L’expérimentation sera réalisée à partir du 17 avril à la gare Saint-Jean et dans un quartier de Bordeaux rive droite, pour l’installation d’une centaine de bornes dans tous les lieux à proximité d’espaces fumeurs. Elle inclura aussi la collecte, le tri, la préparation de la matière et sa transmission dans une filière de recyclage. La filière transformera le mégot en matière plastique pour fabriquer du mobilier.

Projets de bornes de collectes de mégots pour la ville de Bordeaux
Projets de bornes de collectes de mégots pour la ville de Bordeaux - EcoMégots

« Les mégots finissent souvent dans la Garonne »

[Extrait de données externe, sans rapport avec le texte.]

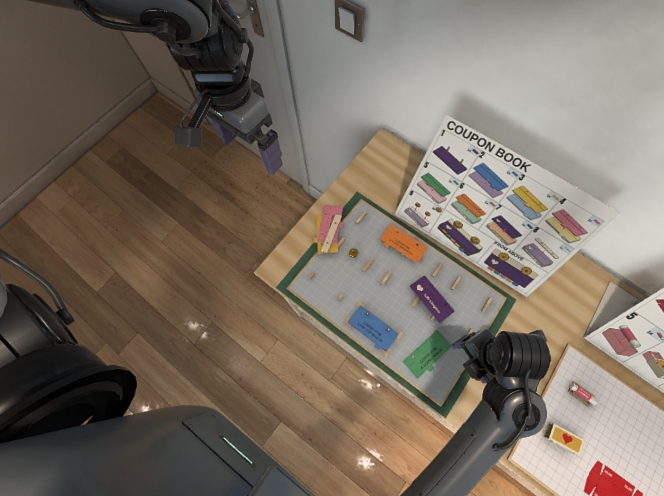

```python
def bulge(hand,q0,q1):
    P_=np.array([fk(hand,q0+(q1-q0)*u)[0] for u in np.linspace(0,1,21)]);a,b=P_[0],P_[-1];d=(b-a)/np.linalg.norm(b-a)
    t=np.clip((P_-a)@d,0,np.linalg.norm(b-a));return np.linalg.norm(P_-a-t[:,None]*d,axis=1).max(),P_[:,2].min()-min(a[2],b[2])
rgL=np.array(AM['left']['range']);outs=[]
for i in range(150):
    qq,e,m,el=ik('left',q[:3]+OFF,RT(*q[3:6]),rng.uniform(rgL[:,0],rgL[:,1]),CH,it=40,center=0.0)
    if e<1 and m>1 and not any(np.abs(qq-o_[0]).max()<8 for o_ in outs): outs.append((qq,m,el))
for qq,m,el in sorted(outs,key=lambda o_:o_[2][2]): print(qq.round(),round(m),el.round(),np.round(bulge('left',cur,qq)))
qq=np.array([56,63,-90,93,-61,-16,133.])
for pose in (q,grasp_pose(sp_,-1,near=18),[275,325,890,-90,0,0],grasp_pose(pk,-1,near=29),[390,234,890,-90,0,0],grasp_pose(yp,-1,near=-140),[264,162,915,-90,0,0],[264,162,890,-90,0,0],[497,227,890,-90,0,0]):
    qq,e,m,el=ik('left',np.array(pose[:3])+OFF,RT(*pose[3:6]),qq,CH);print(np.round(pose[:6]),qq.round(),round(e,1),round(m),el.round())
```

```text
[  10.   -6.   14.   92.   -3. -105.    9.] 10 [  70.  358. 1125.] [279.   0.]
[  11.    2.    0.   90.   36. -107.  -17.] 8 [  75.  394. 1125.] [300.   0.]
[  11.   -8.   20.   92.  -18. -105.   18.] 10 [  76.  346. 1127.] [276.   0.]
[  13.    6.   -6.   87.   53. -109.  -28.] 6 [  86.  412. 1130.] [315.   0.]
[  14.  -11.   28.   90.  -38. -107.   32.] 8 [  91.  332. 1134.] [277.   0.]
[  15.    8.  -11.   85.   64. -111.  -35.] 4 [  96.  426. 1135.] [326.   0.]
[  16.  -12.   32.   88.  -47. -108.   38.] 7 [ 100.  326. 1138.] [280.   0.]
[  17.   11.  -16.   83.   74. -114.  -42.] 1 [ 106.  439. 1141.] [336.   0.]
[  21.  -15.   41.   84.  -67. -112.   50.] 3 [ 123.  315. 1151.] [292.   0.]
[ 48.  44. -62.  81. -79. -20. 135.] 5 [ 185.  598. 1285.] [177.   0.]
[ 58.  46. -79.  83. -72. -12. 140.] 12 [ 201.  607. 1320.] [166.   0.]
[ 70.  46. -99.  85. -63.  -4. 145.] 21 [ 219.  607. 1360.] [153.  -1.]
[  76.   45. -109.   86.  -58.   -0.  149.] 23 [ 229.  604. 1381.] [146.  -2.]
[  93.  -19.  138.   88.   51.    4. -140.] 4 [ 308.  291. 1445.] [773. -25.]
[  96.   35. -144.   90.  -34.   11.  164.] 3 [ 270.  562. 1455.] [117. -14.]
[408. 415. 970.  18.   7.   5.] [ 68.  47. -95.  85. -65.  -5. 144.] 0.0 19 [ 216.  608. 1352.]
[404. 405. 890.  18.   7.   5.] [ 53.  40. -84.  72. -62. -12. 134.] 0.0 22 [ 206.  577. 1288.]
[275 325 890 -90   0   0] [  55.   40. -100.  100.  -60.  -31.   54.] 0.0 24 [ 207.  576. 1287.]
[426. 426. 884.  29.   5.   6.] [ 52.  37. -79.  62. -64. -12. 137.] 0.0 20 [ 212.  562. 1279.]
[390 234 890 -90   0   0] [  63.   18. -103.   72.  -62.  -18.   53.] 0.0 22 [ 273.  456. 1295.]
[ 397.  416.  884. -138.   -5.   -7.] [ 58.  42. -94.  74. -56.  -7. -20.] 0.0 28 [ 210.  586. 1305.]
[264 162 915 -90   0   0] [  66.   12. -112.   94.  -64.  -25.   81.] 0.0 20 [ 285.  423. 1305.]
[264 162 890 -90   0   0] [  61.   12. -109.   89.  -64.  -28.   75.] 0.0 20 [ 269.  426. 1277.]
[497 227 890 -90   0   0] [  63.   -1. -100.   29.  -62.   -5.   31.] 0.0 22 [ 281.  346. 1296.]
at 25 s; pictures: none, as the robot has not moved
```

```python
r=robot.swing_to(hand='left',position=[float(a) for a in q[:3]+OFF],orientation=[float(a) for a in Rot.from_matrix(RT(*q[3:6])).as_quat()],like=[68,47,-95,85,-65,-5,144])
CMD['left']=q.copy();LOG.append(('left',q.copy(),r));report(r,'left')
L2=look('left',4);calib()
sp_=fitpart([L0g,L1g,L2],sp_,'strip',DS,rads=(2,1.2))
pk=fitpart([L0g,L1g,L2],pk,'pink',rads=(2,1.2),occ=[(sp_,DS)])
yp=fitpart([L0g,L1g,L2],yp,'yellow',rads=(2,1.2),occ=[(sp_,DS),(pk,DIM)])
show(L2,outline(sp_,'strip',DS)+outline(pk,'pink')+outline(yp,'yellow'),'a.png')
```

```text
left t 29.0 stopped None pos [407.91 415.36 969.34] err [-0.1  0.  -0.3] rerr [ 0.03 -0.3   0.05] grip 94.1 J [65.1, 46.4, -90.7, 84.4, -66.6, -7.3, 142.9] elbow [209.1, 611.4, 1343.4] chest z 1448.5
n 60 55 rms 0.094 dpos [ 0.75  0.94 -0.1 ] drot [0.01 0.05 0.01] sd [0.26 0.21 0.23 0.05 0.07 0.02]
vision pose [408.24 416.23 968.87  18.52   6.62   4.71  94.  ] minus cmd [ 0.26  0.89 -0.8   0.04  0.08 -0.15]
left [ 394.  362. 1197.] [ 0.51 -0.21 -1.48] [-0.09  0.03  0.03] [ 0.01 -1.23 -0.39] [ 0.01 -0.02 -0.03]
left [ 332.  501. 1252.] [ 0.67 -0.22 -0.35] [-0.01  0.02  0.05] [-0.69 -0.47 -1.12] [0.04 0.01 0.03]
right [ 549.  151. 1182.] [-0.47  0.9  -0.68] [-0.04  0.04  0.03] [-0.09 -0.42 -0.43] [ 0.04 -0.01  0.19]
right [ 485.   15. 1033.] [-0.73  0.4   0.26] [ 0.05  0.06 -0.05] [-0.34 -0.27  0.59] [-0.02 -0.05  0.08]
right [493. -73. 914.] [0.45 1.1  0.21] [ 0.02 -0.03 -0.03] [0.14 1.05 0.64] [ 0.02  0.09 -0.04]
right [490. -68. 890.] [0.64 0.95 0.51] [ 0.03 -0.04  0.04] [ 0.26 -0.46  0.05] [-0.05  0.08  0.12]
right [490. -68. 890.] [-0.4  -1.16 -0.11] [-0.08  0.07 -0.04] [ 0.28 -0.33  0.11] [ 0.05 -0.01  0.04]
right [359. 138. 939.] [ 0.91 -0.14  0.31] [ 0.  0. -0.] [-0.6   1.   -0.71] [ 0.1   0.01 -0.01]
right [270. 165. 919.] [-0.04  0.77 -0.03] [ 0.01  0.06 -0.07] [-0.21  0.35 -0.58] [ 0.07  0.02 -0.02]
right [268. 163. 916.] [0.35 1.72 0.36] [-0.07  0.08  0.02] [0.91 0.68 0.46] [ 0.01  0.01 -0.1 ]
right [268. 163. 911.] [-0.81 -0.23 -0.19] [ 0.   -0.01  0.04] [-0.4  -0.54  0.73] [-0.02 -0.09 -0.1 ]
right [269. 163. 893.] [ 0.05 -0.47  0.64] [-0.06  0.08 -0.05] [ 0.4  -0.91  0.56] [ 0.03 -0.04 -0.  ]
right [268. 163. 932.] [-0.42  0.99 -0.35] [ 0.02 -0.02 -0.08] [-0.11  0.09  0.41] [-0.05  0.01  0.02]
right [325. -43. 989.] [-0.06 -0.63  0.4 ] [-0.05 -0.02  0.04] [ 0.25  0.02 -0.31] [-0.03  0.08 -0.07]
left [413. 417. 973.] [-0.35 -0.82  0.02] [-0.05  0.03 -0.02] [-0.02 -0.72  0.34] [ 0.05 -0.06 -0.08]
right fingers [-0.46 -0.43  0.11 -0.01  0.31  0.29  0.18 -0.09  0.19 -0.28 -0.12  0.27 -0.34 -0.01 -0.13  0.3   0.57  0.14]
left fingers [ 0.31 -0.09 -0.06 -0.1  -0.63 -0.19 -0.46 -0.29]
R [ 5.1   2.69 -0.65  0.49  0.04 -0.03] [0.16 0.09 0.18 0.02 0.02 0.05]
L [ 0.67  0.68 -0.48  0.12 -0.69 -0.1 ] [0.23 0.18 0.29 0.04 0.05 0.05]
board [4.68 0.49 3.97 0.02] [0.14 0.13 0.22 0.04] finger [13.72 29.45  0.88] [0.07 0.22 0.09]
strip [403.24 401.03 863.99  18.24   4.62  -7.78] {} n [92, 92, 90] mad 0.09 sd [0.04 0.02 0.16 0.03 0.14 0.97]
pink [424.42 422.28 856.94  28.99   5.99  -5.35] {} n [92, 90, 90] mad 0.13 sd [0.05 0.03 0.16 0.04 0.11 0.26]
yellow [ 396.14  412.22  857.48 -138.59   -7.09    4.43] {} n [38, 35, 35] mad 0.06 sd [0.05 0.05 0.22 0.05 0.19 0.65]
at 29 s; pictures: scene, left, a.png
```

Le filtre d’une cigarette, qui contient une forme de plastique, est source de nombreux problèmes écologiques : sa biodégradabilité peut aller de 18 mois à 12 ans selon le milieu dans lequel il se trouve ; un seul mégot peut polluer jusqu’à 500 litres d’eau, causer la mort des animaux marins qui l’ingèrent ou provoquer des départs d’incendies (16 % des départs). « En ville, poursuit Erwin Faure, la plupart des mégots finissent dans les stations d’épuration ou dans la Garonne. »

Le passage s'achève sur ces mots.